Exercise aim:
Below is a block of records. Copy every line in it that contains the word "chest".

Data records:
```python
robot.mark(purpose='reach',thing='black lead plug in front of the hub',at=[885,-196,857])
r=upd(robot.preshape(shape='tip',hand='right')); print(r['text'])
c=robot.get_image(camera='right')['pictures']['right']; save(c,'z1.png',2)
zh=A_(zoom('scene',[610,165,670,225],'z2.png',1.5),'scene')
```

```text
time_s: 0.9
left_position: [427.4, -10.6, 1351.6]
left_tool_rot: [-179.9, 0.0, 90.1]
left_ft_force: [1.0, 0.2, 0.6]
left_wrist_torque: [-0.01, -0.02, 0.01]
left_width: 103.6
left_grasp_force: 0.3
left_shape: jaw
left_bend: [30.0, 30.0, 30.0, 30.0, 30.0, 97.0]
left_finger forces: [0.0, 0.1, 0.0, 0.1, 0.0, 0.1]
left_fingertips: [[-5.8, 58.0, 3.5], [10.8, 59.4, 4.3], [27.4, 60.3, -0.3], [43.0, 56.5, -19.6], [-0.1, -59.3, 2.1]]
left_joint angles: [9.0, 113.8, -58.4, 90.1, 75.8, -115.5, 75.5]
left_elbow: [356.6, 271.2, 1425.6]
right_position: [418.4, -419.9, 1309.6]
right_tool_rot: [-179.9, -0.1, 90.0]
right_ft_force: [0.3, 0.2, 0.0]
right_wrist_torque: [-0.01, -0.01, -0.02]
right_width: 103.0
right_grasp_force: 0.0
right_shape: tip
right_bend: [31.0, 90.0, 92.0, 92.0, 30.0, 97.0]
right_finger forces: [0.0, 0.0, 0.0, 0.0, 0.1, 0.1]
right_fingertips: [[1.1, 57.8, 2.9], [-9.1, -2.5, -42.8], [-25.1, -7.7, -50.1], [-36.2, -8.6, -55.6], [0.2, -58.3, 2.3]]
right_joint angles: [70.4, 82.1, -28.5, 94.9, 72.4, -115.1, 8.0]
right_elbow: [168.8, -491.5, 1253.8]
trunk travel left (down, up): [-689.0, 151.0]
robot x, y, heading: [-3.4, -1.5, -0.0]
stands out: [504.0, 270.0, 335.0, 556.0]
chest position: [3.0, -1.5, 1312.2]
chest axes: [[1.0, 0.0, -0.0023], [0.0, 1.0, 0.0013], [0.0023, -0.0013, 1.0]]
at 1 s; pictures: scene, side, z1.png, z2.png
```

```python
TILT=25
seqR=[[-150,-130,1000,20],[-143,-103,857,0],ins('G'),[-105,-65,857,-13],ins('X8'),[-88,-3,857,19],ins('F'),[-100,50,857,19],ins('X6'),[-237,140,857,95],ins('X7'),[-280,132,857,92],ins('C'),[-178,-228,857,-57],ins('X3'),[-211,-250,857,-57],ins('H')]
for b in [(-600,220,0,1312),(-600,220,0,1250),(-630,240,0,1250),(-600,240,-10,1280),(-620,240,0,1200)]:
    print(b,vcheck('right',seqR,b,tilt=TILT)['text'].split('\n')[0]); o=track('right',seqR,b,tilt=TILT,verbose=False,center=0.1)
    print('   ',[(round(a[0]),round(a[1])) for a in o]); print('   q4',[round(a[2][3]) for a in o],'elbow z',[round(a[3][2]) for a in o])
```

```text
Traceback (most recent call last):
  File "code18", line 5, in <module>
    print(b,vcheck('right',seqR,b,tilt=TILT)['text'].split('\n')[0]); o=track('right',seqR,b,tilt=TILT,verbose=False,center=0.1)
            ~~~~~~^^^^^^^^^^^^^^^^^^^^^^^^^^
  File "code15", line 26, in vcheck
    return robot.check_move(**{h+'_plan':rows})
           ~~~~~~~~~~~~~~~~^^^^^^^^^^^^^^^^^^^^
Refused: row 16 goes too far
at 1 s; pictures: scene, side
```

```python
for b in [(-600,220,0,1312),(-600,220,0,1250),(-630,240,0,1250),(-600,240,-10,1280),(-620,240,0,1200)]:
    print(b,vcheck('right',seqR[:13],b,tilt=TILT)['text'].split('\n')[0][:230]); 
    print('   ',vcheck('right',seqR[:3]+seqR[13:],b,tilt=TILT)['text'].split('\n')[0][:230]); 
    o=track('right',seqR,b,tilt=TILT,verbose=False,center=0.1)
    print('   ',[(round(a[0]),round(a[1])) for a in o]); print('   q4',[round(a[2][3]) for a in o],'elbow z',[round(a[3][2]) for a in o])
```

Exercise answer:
chest position: [3.0, -1.5, 1312.2]
chest axes: [[1.0, 0.0, -0.0023], [0.0, 1.0, 0.0013], [0.0023, -0.0013, 1.0]]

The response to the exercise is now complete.